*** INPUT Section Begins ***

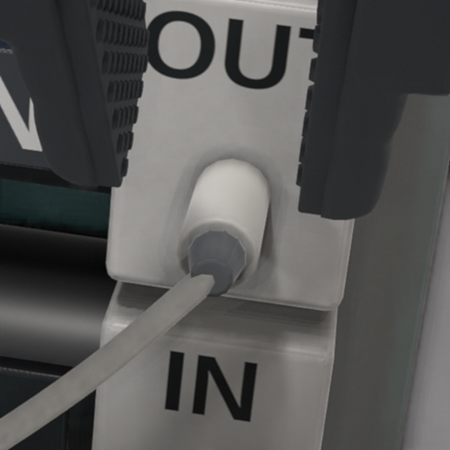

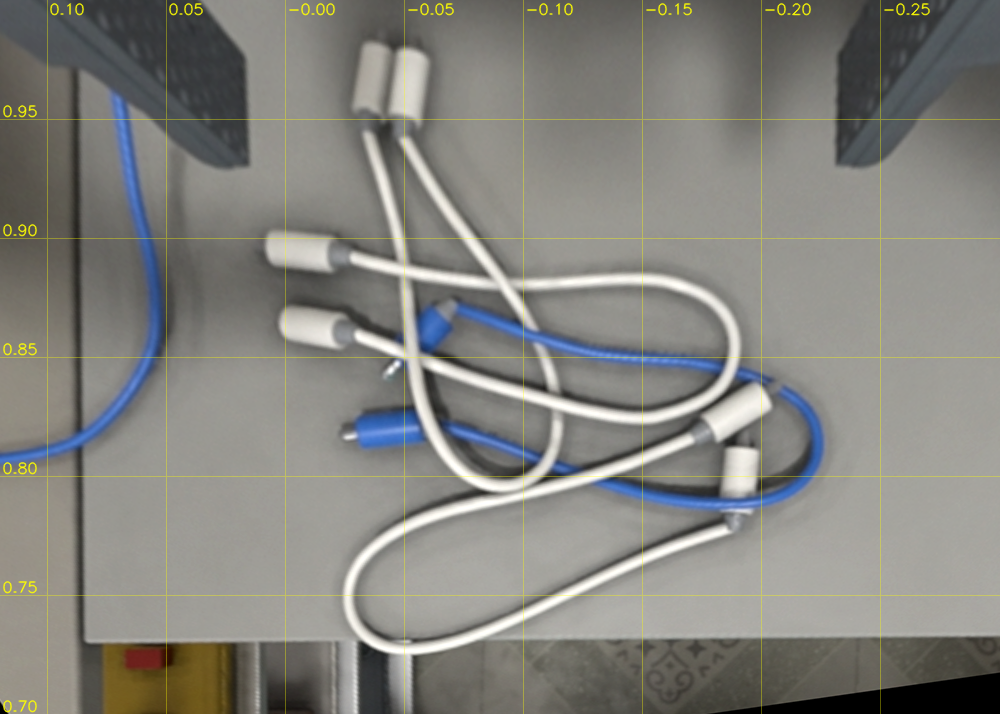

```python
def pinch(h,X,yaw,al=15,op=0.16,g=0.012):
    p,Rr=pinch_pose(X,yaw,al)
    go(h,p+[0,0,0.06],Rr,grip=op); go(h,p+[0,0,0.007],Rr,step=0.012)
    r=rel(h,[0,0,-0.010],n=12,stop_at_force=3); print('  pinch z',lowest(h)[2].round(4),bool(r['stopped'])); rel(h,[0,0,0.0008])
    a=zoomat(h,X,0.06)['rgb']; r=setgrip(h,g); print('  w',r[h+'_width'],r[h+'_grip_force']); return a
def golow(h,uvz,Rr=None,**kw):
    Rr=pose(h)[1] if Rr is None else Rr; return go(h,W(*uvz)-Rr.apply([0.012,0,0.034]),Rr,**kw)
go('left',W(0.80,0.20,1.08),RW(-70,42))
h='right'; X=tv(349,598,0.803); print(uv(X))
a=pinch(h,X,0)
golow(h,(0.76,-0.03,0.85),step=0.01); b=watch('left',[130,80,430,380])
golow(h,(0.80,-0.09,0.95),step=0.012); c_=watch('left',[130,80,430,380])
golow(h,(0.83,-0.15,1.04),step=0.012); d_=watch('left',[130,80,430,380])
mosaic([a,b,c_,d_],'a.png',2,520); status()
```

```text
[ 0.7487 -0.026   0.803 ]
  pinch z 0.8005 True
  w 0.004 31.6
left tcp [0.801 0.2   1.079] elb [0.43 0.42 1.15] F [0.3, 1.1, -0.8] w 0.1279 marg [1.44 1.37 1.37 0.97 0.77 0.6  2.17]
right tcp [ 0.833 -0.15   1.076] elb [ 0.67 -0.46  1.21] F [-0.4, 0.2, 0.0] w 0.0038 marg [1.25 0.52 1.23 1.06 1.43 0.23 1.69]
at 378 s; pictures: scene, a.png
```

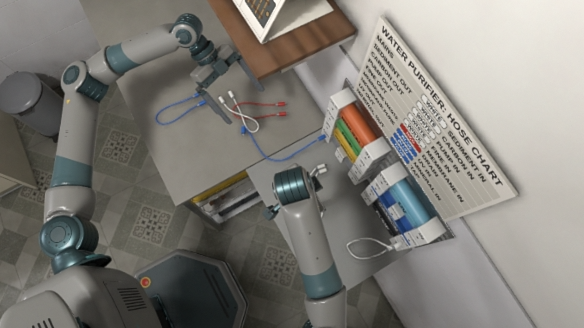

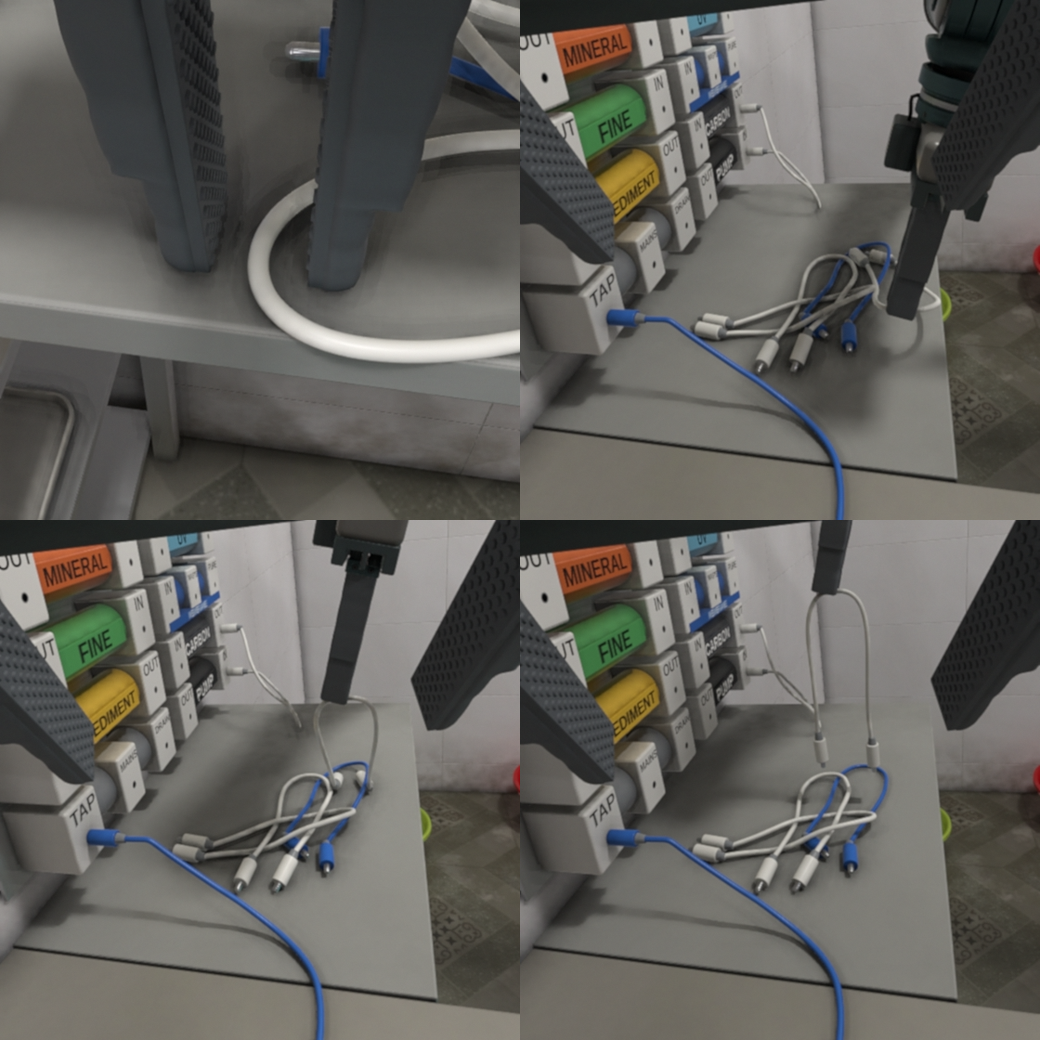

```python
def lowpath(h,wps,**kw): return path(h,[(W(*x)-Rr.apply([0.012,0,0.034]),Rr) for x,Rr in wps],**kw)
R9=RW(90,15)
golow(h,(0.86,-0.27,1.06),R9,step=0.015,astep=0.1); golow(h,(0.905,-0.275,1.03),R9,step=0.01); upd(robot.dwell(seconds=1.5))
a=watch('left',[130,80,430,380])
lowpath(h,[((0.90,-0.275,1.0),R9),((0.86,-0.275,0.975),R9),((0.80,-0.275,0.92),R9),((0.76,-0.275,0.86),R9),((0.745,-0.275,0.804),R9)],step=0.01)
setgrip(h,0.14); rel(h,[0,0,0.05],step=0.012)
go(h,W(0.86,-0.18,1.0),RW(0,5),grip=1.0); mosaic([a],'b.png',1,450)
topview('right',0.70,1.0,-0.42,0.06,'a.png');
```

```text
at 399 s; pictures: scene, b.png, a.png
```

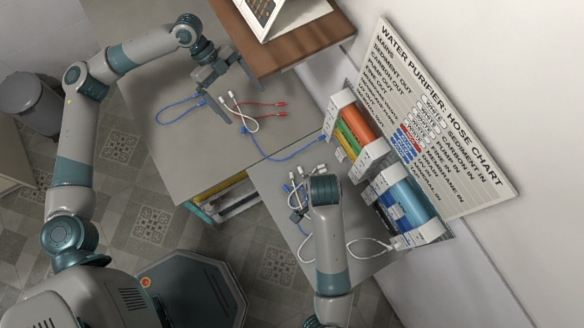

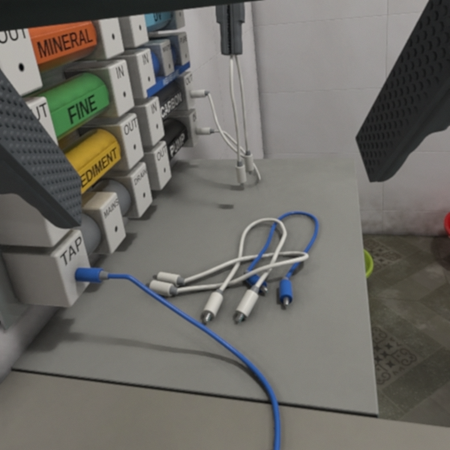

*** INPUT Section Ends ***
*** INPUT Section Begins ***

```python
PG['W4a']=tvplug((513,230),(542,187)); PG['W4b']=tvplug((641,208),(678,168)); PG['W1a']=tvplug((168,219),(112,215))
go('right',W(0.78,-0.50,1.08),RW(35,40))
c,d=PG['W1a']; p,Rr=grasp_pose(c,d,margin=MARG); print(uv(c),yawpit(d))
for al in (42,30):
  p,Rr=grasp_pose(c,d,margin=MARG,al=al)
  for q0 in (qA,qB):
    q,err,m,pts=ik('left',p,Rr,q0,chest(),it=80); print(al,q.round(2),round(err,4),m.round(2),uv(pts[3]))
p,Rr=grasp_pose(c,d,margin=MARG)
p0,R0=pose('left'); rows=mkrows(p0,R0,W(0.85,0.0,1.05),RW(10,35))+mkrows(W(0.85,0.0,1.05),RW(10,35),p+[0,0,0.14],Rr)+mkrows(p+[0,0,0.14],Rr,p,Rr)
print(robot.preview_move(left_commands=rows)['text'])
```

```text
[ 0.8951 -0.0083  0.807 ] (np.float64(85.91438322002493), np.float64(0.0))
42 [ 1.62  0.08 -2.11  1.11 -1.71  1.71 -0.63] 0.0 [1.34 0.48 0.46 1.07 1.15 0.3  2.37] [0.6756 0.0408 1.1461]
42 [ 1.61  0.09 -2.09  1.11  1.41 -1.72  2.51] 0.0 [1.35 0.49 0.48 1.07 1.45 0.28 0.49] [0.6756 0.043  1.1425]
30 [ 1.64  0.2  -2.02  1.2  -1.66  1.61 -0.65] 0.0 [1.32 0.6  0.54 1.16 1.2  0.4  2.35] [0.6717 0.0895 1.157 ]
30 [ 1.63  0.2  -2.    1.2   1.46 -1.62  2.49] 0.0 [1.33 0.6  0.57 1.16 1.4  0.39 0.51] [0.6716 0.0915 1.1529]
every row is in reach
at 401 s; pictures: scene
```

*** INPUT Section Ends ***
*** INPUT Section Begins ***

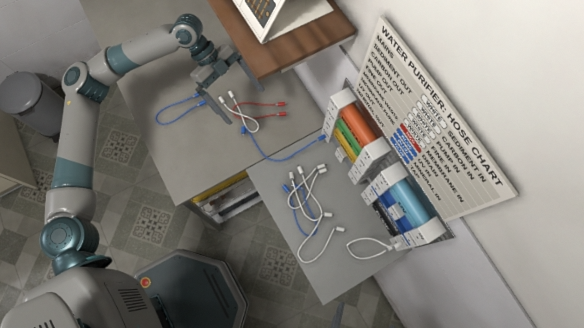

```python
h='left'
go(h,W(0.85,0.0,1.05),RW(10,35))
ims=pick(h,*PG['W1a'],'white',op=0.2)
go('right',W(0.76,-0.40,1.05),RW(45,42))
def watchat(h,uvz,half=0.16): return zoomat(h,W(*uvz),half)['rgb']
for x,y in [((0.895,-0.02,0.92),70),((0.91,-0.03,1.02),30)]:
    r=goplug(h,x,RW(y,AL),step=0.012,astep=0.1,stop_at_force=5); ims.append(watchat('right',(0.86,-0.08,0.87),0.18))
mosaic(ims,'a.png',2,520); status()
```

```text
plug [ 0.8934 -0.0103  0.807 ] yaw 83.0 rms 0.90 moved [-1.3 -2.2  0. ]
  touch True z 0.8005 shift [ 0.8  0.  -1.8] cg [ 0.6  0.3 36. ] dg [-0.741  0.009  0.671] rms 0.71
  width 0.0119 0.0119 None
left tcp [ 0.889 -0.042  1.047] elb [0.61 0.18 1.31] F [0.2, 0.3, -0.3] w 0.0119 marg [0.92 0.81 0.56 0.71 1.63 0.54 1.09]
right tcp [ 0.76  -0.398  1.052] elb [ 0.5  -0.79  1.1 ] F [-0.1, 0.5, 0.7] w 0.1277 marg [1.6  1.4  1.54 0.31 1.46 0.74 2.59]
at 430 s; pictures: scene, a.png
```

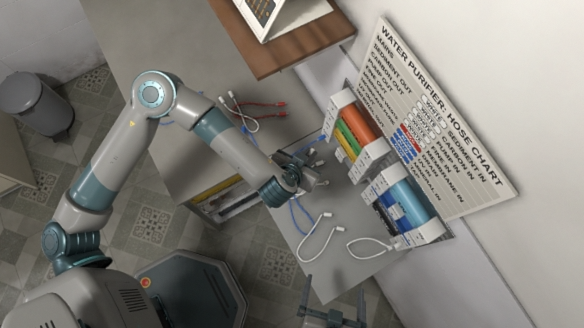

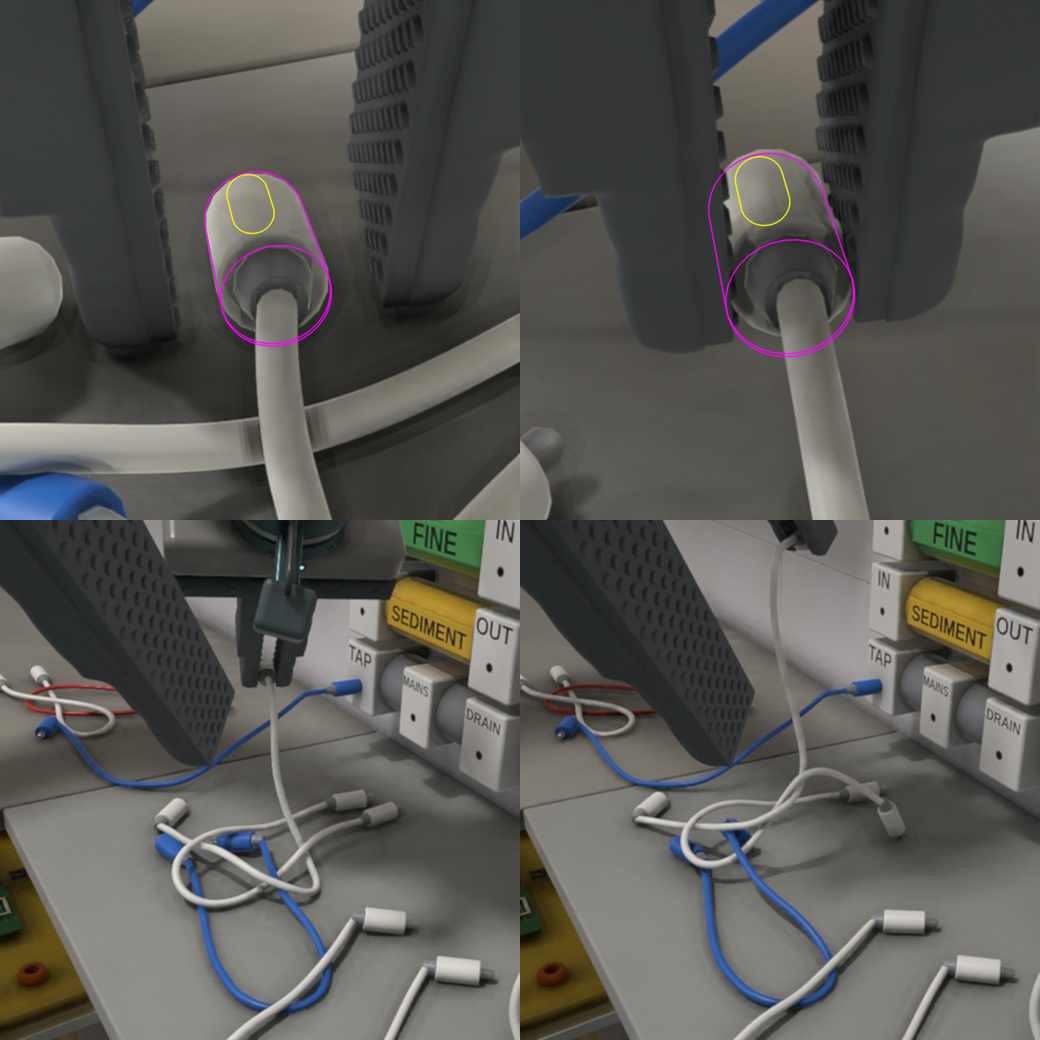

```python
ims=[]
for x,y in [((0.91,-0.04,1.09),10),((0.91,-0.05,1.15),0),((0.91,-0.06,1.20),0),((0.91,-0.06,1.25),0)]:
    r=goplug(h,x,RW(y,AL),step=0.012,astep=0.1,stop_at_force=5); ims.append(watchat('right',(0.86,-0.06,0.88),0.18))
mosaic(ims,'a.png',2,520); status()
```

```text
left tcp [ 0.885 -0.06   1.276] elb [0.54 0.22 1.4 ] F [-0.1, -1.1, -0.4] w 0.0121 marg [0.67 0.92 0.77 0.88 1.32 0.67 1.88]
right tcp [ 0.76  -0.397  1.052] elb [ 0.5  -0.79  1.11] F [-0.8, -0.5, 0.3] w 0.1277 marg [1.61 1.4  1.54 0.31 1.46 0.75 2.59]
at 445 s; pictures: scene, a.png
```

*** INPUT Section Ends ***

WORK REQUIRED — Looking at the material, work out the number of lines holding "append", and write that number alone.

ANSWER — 2